Primeiro Féretro - Ana
Alma de colegial que se fizesse, de repente, irmã de caridade. Ah! essa era, com efeito, irmã da minha vida e tinha caridade de mim. Fazia meditar num destes seres obscuros que morrem sem nunca ninguém lhes penetrar o segredo.
Ela mesmo morreu como uma tarde elisea vagueada de pássaros: —no outono da castidade, intacta natureza que o Nada devorou sem piedade, reclusa e triste, só, no ascetério da sua fé, penitente da carne, monja sem mancha.

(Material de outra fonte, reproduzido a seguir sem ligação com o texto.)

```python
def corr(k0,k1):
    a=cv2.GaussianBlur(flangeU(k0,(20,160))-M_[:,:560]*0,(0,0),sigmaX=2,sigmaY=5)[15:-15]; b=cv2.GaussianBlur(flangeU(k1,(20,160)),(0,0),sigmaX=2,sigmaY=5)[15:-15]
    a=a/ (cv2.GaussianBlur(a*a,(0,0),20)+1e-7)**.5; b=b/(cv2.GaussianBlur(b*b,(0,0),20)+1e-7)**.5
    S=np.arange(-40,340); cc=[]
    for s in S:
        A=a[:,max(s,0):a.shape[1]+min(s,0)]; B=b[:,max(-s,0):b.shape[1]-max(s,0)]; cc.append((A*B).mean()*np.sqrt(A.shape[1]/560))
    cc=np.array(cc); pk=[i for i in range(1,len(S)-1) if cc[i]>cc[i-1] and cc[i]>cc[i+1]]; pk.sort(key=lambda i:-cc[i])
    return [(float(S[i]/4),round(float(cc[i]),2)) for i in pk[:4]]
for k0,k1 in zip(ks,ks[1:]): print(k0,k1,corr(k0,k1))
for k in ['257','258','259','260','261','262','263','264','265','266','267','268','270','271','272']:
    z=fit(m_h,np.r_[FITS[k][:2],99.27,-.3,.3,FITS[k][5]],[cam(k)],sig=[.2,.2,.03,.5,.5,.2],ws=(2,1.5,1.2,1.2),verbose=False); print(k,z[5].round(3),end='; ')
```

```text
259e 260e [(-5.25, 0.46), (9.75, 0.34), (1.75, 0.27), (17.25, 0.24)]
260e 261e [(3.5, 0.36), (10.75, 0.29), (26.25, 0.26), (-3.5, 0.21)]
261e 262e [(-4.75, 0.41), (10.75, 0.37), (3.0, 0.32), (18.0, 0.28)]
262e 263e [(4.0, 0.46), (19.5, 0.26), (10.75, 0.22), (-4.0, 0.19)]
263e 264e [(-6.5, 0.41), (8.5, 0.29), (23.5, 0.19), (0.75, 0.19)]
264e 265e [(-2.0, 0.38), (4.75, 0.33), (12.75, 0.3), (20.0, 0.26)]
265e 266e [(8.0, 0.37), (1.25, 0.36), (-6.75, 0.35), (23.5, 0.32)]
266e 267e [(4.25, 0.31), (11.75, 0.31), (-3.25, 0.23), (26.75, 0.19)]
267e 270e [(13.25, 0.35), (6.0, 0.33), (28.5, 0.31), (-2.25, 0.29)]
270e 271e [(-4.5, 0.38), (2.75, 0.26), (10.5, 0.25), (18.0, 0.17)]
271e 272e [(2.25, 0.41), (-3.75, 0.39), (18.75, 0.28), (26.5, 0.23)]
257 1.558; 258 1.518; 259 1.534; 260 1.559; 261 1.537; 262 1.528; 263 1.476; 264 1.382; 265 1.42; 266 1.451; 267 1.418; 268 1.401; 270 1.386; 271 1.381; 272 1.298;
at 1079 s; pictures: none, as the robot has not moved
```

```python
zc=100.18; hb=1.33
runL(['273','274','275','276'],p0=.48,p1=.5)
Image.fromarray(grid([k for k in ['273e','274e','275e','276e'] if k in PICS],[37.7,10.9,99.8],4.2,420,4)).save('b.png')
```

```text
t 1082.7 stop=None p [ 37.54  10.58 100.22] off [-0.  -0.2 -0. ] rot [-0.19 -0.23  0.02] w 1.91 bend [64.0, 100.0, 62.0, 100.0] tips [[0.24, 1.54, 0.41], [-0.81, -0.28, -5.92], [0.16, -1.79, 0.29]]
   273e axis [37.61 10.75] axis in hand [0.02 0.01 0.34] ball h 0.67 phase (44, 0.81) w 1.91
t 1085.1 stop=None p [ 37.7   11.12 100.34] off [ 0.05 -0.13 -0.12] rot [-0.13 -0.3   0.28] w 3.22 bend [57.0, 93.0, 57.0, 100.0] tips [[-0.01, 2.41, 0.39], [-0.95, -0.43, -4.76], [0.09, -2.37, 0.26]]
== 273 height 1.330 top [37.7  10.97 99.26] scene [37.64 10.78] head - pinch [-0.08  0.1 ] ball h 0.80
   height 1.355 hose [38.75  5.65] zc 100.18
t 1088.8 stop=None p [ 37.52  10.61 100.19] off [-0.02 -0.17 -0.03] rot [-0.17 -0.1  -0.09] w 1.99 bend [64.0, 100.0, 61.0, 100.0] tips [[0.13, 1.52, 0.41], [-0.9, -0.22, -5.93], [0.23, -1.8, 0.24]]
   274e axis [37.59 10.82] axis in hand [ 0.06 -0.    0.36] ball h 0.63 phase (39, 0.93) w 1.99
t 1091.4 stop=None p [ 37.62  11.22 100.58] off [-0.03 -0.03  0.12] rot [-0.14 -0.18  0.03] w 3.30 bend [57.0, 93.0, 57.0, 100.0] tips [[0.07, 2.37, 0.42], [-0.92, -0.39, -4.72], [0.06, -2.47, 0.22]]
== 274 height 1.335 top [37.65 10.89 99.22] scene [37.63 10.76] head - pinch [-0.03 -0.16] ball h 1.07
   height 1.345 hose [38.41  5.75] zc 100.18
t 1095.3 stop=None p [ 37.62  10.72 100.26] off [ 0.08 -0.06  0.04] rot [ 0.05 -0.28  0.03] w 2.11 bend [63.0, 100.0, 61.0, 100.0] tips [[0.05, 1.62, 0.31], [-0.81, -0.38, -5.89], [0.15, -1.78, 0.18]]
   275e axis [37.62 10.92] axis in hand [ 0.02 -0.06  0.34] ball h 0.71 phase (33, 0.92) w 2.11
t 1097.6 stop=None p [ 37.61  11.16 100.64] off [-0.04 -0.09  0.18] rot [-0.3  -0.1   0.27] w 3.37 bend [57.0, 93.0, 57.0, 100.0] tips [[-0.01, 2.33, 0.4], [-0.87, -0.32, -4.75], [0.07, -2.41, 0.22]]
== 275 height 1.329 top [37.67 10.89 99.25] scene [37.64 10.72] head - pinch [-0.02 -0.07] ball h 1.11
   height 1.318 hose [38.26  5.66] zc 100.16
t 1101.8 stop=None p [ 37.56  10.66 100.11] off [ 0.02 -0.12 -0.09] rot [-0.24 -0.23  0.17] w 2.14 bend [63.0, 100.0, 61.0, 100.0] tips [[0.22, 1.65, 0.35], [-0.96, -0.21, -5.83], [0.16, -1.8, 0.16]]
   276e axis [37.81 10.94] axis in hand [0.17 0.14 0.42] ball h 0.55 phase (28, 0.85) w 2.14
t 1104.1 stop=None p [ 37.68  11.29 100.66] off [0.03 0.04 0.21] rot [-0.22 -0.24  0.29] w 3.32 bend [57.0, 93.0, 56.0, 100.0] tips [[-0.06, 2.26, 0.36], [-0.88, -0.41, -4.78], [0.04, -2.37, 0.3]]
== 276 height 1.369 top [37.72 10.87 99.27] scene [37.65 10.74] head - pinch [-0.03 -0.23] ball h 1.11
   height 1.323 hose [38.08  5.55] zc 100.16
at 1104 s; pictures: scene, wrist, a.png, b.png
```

Parece-me ainda vê-la no féretro, a fronte lívida, que os longos e meigos, fagueiros cabelos aureolavam. Era como se um cortejo de águias, em alas, a levasse pelo Azul, enquanto o seu alvo corpo em flor e gelado ia virginalmente, para sempre, dormindo...
Parece-me ver no seu olhar se refletir ainda, talvez do fundo claro da Eternidade, este pensamento cândido; ó inocente alegria da Infância, graça cor-de-rosa e ingênua dos tempos, para onde te exilaste? Eram olhos, os seus, onde vagava a harmonia cantante dos claros rios, e a frescura dessa ingênita bondade que floresce instintivamente e espontaneamente nas almas, como as estrelas no céu, apesar das tentações malignas, das apostasias do Bem, dos sacrilégios do Amor. Olhos onde havia bizarro e cintilante alvoroço alegre de mocidade, qualquer cousa de farfalhante ruflar d'asas por entre festões de flores, sonoridades de cristais e luzes.
Como, pois, aquela forma de tanta suavidade e de tanto encanto evaporou-se logo?! Como, pois, aquele ser, tão oculto da terra, tão obscuro, tão humilde, zero inútil no grande algarismo do Mundo, mas tão simples e tão bom, assim desapareceu um dia, arrebatado num vento macabro, convulsivo, de morte?! Como as essências desconhecidas, os filtros esquisitos daquela triste dor nunca foram descobertos? Como os abafados soluços daquela pobre Mágoa nunca foram ouvidos?!
Pois que Deus é esse que faz vigorar nos centros do rumor e da luz, como amplas e verdejantes árvores célebres, existências medíocres que pompeiam e fazem ressoar com vaidoso estrondo a sua prepotência vazia, enquanto aniquila, abate existências onde há um sonho bom de amor e de carinho! Pois que Deus é esse! Que divina misericórdia e que clemência iguais ele, cego, tão cego, semeia na terra, que todos, bons ou maus, colhem o mesmo imutável quinhão?!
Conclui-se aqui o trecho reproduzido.